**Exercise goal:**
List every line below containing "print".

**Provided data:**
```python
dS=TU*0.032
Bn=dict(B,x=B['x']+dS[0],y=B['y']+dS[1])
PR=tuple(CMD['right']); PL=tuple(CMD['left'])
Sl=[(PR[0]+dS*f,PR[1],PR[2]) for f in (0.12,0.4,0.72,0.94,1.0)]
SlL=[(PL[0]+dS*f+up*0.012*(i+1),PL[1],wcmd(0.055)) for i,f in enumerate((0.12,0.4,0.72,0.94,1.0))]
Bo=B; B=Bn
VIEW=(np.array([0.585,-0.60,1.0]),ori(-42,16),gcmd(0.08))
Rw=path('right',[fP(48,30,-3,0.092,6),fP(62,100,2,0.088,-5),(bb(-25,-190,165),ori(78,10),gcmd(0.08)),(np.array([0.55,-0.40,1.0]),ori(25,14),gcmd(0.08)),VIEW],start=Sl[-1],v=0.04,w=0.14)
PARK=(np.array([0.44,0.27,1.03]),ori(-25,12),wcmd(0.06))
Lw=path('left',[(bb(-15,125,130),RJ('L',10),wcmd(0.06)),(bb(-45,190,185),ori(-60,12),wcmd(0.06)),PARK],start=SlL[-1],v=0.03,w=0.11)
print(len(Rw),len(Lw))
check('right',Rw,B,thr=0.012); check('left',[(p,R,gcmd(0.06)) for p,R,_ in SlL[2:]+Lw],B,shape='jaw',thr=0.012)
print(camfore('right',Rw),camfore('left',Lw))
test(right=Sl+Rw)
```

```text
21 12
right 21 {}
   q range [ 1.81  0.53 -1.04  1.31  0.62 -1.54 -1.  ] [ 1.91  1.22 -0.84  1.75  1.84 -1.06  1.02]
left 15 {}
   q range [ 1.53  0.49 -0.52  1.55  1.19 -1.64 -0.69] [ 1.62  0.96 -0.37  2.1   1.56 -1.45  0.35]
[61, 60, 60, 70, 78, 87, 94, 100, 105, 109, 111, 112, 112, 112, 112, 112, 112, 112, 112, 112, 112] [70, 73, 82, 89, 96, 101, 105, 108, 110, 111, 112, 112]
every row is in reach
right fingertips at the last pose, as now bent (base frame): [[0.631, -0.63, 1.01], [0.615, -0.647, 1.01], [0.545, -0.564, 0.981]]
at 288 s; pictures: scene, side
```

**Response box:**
print(len(Rw),len(Lw))
print(camfore('right',Rw),camfore('left',Lw))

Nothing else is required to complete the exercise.